Кусок земли на краю света с ушедшей под землю избой, крестами с крышами и узенькой лавочкой вдоль склона на несколько лет стал для него заветной мечтой. И вот он здесь. Теперь он приходил сюда исправно по воскресеньям – на лавочке посидеть, подумать. Лавочка та установлена была на двух бревнышках так, что если сесть на нее около могил, то лицом непременно обернешься к ложбине и перед глазами вид откроется изумительный: иссиня-розовая, в изумрудных прожилках голубых алтайских елей противоположная гора, над которой разлилась небесная синь. И верной чередою, как корабли небесного флота, клубами облака уходили вдаль.
Борис Алексеевич хорошо помнил, что, когда он сам мальцом был, его отец сюда уходил по воскресеньям, чтобы с матерью посоветоваться, поговорить, с нерожденной дочкой мысленно помиловаться, помечтать да о душе подумать.
Так теперь и сам Борис делал.
– Ты, Аннушка, не обессудь, – как-то, еще в далеком отрочестве, невольно подслушал Борис разговор отца с усопшими, – я Бориса в военное училище отправлю…
Воцарилось краткое молчание. Только деревья шумели кронами и ветер тихонечко посвистывал в крестах.
– Да, помню, помню я, Аннушка, что мы с тобой условились отправить сына в ремесленное училище. Только видишь, как получается, времена нынче смутные, вести приходят одна хуже другой…
Порыв ветра заглушил голос отца на мгновение. Или, может, отец тоже замолчал.
– Надобно парню муштры привить да голову на место поставить, а то так и лишиться ее недолго. Этой самой головы-то. Понимаешь?
Все снова стихло, и отец тоже долго сидел и молчал. Борис видел его сквозь кусты дикой акации, что почти отвесно свешивались с подъема холма.
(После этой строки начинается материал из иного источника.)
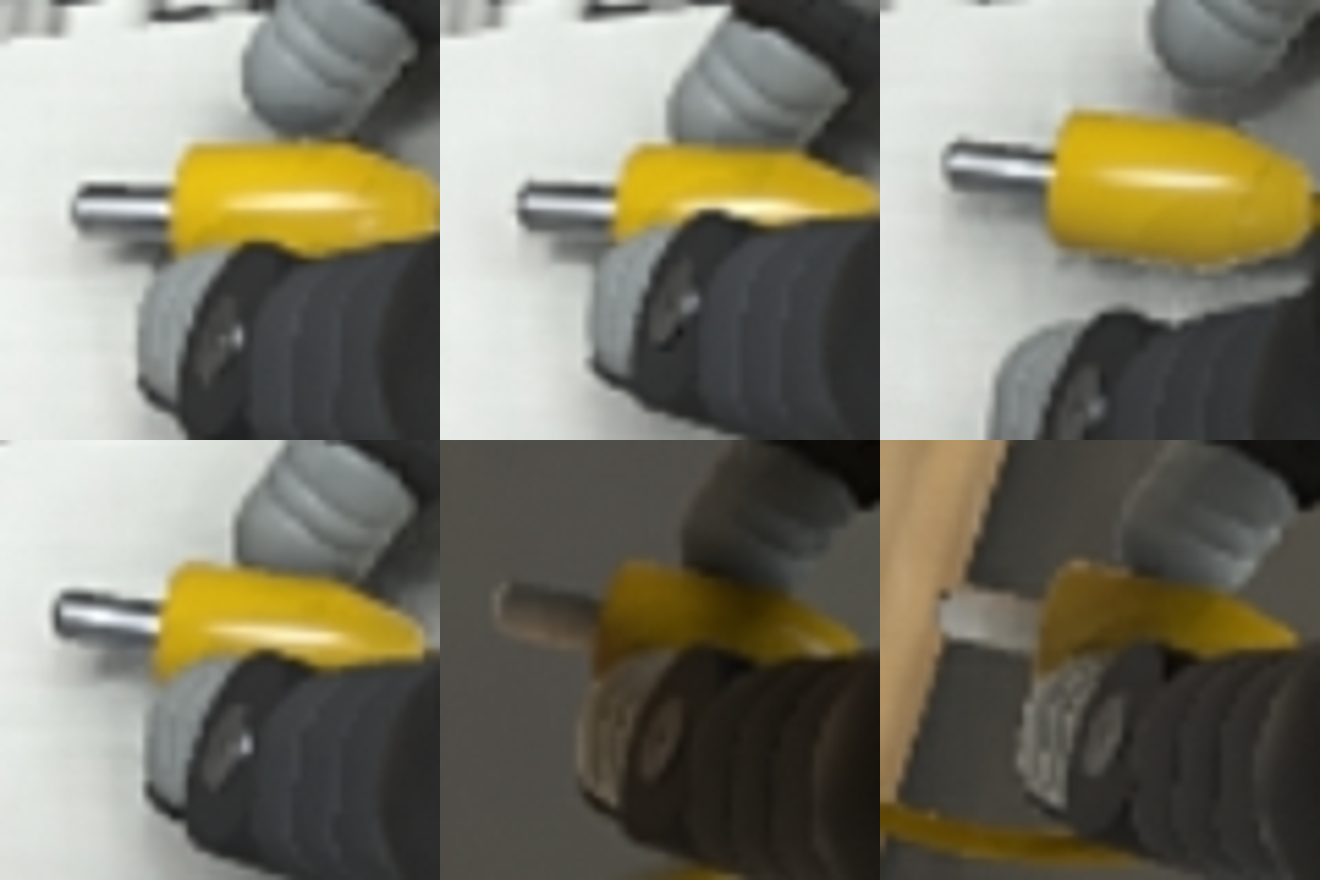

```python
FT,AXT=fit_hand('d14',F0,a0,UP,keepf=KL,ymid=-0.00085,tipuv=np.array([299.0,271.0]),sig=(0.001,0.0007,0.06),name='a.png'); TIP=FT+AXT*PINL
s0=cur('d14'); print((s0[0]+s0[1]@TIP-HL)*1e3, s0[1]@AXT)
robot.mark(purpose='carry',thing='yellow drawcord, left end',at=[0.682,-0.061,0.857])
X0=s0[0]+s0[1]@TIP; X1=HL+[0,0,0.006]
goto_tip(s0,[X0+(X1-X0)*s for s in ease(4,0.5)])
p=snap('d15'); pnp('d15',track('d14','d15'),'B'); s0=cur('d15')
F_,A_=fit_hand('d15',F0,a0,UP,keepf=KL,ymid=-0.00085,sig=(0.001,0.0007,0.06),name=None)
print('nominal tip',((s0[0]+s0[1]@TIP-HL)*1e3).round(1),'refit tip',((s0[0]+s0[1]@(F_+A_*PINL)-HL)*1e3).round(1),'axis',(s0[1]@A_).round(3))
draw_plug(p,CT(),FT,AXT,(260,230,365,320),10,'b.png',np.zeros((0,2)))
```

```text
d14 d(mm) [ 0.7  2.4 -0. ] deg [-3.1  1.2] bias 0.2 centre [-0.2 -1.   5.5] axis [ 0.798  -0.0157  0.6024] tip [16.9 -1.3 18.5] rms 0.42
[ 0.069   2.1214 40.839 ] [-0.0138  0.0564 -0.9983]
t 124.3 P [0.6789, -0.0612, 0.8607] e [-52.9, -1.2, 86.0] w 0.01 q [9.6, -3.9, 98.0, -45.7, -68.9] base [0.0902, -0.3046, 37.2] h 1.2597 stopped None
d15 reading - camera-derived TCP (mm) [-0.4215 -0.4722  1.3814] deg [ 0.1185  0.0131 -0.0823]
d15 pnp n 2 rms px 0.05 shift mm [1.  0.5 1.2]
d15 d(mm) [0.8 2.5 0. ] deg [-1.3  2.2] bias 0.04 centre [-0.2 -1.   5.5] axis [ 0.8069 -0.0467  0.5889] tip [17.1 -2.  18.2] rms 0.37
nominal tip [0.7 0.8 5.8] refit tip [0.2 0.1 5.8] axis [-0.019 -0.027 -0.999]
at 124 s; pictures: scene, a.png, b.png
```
– Эх, душа моя, видела бы ты, каким парень стал ладным, сердце бы твое порадовалось. И смышленый он, и добрый, и отзывчивый, только вот слишком доверчивый. Оттого надо его к делу пристроить, чтобы мозга была начеку.
Помолчал.
– Да ты, небось, видишь все. Все знаешь. И каким Борис стал, и как мы живем без тебя, и как я тоскую по руке твоей горячей и взгляду ласковому. Эх, душа моя, какая же ты отрада была для меня, и как же мне горестно теперь… без тебя.
Плакал ли отец, неведомо, только сердце у Бориса чуть не разорвалось на кусочки, потому как воспоминания, которые он упорно гнал прочь, нахлынули на него, и он сам чуть не разрыдался. Мать всплыла в его сознании так отчетливо, что ее можно было потрогать. Наверное, ее можно было бы потрогать, если бы были силы руку протянуть. А сил не было.
– Ты, душа моя, – продолжал отец, – обними от меня дочку нашу богопреставленную. Я ее тоже Аннушкой прозываю, потому как не ведаю имени краше. А я Бориса обниму от тебя, лады?
Борис услышал, как шаги отца стали приближаться к нему, но не шелохнулся. Найдет его здесь отец – отругает. Ну и пусть. У Бориса не было сил подняться. Его словно обескровили, обессилили, чувства и воспоминания нахлынули, придавили и не давали подняться.
– Ты чего здесь сидишь? – спокойно спросил отец, подходя ближе.
– А мама слышит? – шепотом спросил Борис отца.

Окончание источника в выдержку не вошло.